It's Recess-time Somewhere

Proud Member of the Reality-Based Sandbox

May 13, 2005

Fair and balanced, my ass

Bill O'Reilly and the staff at Fox News have been busy makin' shit up about the Houston Chronicle.

On The O'Reilly Factor cable television program Tuesday night, the
popular host included a segment that took the Houston Chronicle to task
for an editorial that had run the same day. The editorial was entitled
Cold comfort: Florida's sex offender law has emotional appeal, but it's
not the best way to stop sexual predators from preying on children.

At the start of the segment, O'Reilly stated that the Chronicle had "taken
a lot of shots at me, so it must be left of center." O'Reilly's name has
appeared only once in a Chronicle editorial, which concerned not O'Reilly,
but Fox News' suit against Al Franken for his use of the phrase "fair and
balanced." The suit was thrown out of court.

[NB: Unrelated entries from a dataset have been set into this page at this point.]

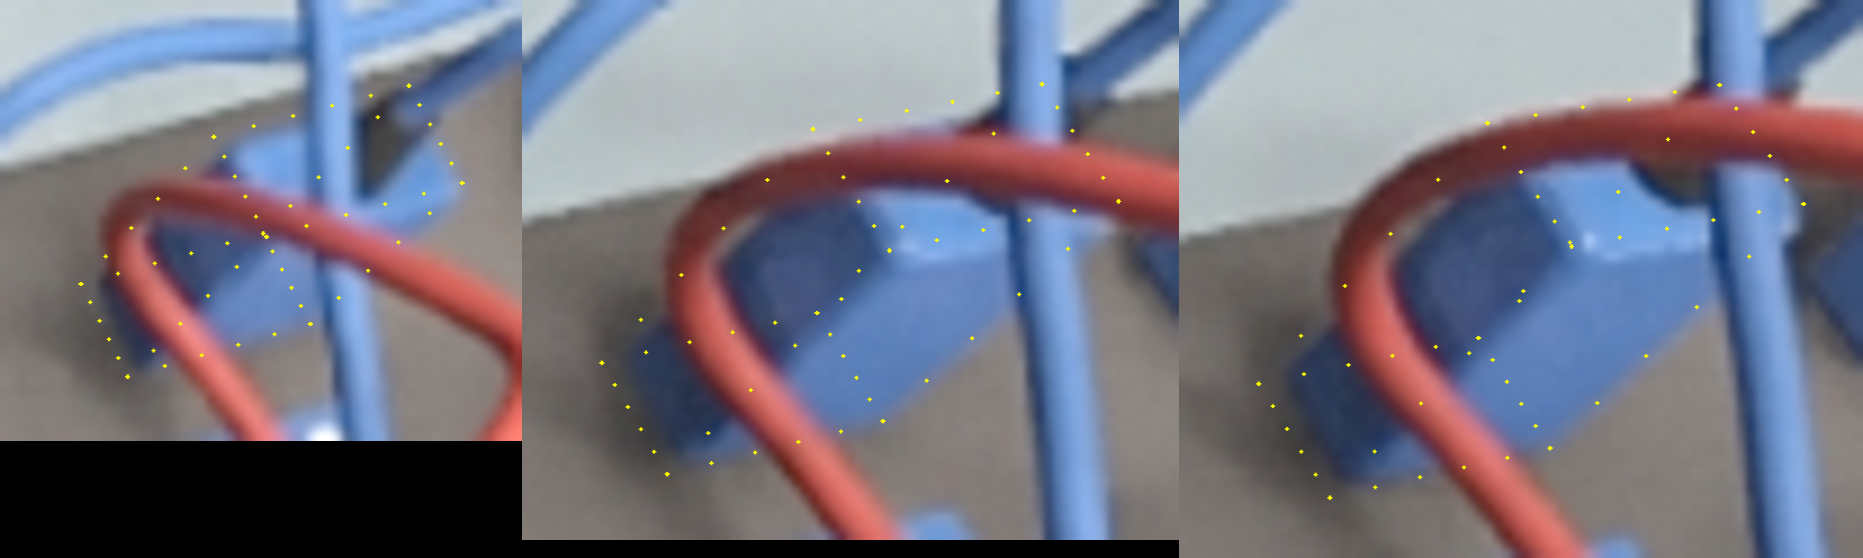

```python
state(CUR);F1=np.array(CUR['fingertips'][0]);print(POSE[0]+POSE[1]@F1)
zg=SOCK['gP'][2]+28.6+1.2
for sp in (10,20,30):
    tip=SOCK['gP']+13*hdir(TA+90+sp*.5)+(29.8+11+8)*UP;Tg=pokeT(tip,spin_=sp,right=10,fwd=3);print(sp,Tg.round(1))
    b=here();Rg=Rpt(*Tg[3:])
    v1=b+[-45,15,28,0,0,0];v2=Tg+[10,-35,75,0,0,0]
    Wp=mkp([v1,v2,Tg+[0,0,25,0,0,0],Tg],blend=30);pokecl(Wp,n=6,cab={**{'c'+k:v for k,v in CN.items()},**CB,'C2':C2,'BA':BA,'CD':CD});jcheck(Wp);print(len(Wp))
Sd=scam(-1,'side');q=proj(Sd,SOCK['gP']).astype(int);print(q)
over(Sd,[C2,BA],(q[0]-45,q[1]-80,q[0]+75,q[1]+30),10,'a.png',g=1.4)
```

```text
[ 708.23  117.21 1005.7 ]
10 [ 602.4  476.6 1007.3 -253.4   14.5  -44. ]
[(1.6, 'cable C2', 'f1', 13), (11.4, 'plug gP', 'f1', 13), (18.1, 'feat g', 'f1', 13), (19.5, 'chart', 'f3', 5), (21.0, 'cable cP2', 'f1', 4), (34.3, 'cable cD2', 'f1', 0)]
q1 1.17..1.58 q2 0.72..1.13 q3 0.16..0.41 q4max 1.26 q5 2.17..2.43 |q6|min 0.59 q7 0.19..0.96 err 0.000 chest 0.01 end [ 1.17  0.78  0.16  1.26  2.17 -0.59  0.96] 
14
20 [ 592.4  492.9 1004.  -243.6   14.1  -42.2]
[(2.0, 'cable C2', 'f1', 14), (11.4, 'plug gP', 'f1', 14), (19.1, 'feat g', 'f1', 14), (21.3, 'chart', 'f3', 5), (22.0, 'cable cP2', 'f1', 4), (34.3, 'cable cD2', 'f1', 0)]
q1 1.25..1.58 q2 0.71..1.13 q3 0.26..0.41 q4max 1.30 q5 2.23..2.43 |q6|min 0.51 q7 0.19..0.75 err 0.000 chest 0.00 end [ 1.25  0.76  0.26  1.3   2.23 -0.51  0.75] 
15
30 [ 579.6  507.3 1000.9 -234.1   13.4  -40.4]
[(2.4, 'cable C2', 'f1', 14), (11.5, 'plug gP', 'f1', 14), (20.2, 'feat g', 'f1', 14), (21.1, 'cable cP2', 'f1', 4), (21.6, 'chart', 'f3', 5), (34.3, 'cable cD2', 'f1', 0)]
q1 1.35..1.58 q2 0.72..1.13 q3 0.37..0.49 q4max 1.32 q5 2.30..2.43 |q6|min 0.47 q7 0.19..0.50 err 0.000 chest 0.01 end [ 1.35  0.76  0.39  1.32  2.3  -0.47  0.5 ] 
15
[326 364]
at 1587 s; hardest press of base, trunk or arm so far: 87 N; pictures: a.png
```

O'Reilly told his viewers that the Chronicle editorial said the Florida law
was too harsh. He was mistaken. The editorial excerpts that O'Reilly
projected on the screen said nothing about the harshness of the
punishment. The editorial, citing extensive research on this subject, said
hooking GPS monitors to sexual predators released from prison might
prove less effective than closer supervision by parole officers and other
low-tech strategies. The Chronicle did not call for lighter punishment; it
called for the adoption of the most effective measures to protect our
children.


And there's more in the article, so go read it if you are so inclined.

Since they want to make shit up, I figure that I should make shit up about Bill O'Reilly. In the spirit of Fair and Balanced reporting, or course.

1. Greta Van Susteren, wielding a ten-inch strap on and a flogger was caught in the news room 'punishing' Bill O'Reilly

2. Bill O'Reilly is one of those few men that can suck his own cock. He did a demonstration for his coworkers in the men's room last week.

3. Bill started a food fight in the Fox News cafeteria on Monday, and had to be escorted out by security guards. His recess privileges were taken away for a week, and he had to write 'Throwing my falafel around all willy nilly is very naughty' a hundred times on the blackboard.

4. The cleaning crew found an odd apparatus in Bill's waste basket last night. A white tube sock, full of semen and vaseline with duck tape wrapped around it. Next to it in the trash can, was a loofah and magazine called 'Thank Goodness for Little Girls'

If you can think of anything I left out, feel free to add it in the comments.

And in a related story, Fox News reports that during the plane flying in restricted airspace in D.C. debacle, the RNC (Republican National Committee Headquarters) had to be evacuated, but neglected to mention that the DNC was also evacuated.

And in another related post, August Keso laments the ratings decline of the O'Reilly Factor.

Hearts are breaking all 'round the nation. Right-Wing Radicals -- today's average Republican supporter -- and Jihadist's for Jesus are crying themselves to sleep, and young female television producers everywhere are sighing in relief. Bill "Phone Masturbator & Woman Harasser" O'Reilly's ratings have plummeted...he has lost a full third of his viewing audience. Awe, so sad! What will the country do without being lectured every year about there not being enough Christ in Christmas by a perverted, lying upper-middle-class ass who fronted being a poor boy from the "wrong side of the tracks"?

I too, was saddened to hear the news.